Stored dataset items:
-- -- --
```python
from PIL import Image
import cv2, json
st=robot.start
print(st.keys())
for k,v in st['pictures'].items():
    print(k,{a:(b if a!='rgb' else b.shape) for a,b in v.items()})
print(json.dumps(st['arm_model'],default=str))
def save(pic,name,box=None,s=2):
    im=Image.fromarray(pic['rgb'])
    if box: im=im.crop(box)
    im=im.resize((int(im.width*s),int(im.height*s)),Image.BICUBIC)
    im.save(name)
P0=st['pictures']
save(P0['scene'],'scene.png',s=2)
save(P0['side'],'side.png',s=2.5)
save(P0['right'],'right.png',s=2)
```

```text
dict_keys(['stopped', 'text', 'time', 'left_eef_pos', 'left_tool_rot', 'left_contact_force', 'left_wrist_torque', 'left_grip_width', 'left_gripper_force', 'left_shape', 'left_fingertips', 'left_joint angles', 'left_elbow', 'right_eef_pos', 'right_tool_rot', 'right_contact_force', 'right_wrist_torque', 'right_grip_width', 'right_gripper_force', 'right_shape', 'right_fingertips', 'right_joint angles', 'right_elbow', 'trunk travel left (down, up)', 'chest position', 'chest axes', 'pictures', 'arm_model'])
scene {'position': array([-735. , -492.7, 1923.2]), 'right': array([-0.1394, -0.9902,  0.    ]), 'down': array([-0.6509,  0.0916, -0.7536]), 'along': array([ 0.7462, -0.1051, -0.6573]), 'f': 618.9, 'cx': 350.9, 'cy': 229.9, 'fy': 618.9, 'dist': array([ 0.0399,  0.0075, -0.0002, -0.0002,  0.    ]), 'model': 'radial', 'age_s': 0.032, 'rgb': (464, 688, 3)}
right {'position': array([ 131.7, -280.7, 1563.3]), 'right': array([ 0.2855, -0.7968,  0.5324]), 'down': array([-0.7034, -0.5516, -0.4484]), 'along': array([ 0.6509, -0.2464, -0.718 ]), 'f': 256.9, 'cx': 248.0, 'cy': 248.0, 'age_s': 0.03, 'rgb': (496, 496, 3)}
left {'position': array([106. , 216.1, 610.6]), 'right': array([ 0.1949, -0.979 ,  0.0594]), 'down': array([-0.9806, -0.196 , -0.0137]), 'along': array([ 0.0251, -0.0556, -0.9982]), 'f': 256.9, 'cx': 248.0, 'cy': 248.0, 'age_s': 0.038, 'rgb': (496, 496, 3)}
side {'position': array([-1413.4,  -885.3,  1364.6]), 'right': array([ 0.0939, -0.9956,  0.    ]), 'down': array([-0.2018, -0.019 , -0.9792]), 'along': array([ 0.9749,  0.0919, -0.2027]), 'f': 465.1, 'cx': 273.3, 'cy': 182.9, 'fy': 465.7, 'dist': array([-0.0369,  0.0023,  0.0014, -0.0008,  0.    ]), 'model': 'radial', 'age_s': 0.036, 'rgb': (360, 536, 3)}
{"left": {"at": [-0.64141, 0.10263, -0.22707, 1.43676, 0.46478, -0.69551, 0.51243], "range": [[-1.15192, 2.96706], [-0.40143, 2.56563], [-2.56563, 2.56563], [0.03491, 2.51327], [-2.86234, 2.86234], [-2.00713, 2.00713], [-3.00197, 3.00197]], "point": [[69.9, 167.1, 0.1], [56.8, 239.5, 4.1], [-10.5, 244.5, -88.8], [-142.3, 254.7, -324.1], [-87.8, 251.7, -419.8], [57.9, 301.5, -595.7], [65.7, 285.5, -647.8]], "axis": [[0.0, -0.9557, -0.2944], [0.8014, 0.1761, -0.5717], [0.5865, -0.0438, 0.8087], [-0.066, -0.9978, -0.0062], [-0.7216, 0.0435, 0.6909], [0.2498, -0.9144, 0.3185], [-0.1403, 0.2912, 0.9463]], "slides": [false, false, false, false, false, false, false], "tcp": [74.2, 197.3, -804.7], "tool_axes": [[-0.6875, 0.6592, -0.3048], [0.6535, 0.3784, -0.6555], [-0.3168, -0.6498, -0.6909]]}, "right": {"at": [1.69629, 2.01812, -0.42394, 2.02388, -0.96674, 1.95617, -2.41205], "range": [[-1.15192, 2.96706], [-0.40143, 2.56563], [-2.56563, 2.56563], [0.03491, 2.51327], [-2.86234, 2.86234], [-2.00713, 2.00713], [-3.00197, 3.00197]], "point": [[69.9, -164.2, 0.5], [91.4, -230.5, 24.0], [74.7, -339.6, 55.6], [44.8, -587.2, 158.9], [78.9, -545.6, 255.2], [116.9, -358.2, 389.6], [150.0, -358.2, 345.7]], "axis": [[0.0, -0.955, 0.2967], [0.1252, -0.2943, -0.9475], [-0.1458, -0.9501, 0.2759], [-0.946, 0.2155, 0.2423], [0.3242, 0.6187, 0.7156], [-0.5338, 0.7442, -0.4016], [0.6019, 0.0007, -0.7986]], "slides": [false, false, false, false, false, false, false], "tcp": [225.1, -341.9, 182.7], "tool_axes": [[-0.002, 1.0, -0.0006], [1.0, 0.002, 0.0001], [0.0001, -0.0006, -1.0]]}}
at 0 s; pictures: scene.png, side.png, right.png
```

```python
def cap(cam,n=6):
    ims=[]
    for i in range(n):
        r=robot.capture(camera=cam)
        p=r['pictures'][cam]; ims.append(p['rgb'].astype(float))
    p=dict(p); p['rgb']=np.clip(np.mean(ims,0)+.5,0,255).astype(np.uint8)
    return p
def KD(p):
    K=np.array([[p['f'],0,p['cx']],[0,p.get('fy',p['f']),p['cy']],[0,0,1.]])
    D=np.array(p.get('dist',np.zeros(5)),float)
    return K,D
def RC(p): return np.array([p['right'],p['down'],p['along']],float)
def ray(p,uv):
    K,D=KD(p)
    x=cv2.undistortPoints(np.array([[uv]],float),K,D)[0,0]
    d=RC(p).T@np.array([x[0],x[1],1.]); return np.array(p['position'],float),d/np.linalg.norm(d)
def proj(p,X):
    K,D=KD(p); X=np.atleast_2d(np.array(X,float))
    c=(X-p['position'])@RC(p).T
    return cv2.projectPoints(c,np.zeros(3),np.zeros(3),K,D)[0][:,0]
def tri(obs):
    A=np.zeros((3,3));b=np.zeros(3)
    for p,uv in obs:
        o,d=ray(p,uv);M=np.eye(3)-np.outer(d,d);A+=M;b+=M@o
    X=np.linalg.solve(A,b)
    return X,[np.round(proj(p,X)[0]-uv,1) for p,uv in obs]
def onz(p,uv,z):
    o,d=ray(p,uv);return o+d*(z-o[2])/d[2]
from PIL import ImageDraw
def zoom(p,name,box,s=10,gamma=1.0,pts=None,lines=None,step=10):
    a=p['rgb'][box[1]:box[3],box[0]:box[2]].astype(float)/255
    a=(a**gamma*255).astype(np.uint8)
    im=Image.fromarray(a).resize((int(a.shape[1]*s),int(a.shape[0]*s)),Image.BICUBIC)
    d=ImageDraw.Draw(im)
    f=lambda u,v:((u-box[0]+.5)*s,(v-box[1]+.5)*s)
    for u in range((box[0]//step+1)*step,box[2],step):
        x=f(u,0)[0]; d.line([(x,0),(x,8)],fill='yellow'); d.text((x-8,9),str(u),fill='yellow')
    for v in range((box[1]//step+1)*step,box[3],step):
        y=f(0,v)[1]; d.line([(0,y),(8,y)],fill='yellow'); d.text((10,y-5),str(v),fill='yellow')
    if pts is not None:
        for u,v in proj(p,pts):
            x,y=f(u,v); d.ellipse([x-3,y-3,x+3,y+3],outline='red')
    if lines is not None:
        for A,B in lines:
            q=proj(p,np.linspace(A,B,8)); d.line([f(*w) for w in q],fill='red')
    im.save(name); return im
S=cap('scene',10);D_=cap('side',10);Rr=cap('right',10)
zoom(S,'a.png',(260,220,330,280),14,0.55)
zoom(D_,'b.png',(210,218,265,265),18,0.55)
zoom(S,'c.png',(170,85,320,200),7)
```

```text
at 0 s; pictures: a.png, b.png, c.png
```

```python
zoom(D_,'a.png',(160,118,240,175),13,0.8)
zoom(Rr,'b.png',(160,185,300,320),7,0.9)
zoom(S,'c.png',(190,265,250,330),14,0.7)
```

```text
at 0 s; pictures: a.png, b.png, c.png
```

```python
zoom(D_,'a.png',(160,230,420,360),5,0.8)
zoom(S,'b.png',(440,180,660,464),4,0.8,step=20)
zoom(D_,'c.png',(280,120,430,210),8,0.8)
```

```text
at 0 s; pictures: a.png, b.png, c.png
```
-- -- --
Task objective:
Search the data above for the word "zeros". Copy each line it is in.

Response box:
    D=np.array(p.get('dist',np.zeros(5)),float)
    return cv2.projectPoints(c,np.zeros(3),np.zeros(3),K,D)[0][:,0]
    A=np.zeros((3,3));b=np.zeros(3)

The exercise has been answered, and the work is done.